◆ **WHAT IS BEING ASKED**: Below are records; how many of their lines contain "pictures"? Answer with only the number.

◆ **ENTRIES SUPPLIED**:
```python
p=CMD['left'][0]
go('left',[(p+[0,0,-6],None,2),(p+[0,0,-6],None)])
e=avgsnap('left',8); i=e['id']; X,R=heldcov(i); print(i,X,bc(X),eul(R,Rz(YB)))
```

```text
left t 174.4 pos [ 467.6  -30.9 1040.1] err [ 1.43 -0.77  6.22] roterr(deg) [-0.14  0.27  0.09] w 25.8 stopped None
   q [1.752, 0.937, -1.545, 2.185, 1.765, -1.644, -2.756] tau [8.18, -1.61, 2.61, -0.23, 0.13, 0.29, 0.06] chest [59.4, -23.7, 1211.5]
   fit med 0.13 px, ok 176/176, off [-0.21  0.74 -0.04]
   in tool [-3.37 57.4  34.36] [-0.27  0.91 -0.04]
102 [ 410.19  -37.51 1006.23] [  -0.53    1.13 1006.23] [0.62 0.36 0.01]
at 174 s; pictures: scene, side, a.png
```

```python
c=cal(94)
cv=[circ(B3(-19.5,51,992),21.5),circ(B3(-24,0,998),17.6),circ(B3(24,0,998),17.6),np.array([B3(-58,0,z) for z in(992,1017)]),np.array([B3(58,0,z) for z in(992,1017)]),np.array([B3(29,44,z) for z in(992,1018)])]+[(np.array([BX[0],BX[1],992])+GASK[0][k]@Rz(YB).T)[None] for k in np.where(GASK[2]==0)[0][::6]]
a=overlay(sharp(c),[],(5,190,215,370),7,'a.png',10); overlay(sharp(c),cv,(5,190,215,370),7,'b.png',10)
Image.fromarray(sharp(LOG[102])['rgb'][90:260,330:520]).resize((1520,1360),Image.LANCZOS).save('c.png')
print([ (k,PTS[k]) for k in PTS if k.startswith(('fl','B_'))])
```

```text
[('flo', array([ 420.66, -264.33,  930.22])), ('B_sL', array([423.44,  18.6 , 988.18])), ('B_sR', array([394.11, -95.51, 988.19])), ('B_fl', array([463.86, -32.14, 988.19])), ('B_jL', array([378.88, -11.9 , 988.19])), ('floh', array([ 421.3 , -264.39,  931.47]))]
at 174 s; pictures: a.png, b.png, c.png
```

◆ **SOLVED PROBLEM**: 2